How Facebook Improves Customer Experiences with User Feedback
Mike Shaver, former Director of Engineering at Facebook, shares how the tech giant guides product decisions with user feedback.
When it comes to user feedback, Facebook is challenged with the opportunity of scale; there are literally billions of people who interact with the product whose session data can teach designers how user behaviour is changing.
Regardless of how many users your product has, each and every one of them have feedback about what they love and would like to change about their experience inside the product.
Mike Shaver, the former director of engineering, shared with us two techniques that Facebook uses to seek and implement design feedback to guide its product development and improve the customer experience.
1. Identify Ambient Sources of User Feedback
As you scale, it’s important to always be finding ways to turn unstructured data into an actionable input to your product development process. Spending time to think about what valuable data you could try to hunt down will contribute to better product design decisions in the long run.

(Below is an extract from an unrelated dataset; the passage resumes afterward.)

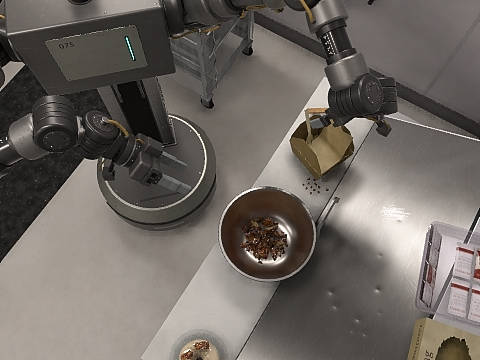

For example, there are over 1800 reviews for Facebook in the App Store alone, indicating that it’s a rich resource for user feedback. However, the star review system can’t be completely trusted. Mike says that it’s common to see someone accompany a glowing review with one star because it would expose the review to a bigger audience. Not only that, but looking at just numeric star ratings won’t give you actionable feedback.
Scraping the App Store and Google Play Store for review feedback is a worthwhile activity to help you get detailed feedback. Running through clustering algorithms, to see for example that most people were worried about photo performance, sends a concrete signal to product teams.
Using these signals, your team can build a global list of requests that will help them prioritize work. Understanding which problems are affecting 30M vs 5M people will make sure your team is focusing their time on the projects that will have the biggest impact.
2. Experiment to Understand Tradeoffs and Align Choices with the Product Goal
Every design change makes something better and something worse, so experimenting will help you identify what trade-offs you are making. To implement feedback from experiments, Facebook uses their systematic approach to data and metrics to inform decisions. The key to the experimentation process is how you start it:
“You must frame experiments as questions, not assertions.”
Instead of entering your test stating that “making Messenger into its own app will increase messaging frequency”, approach it by asking “will making Messenger into its own app increase messaging frequency?” Framing it like that will make your team more likely, to be honest about the results and feel safe discussing them without hedging.
Mike also stresses that experimentation is only valuable if the information you learned from it affects future behaviour. Once an experiment is conducted, the outcome needs to be disseminated to the rest of the team so they can take it into consideration as they run more experiments and create new products and features in the future.
“Products like Taplytics where you can run a test, learn an answer, and decide whether you want to keep your product in that state or not are super valuable”
You don’t need to be as big as Facebook to seek user feedback in as many forms as possible. Embrace scale as a challenge and opportunity to improve your customer experience by creating a product that satisfies your users’ needs and puts their feedback into consideration.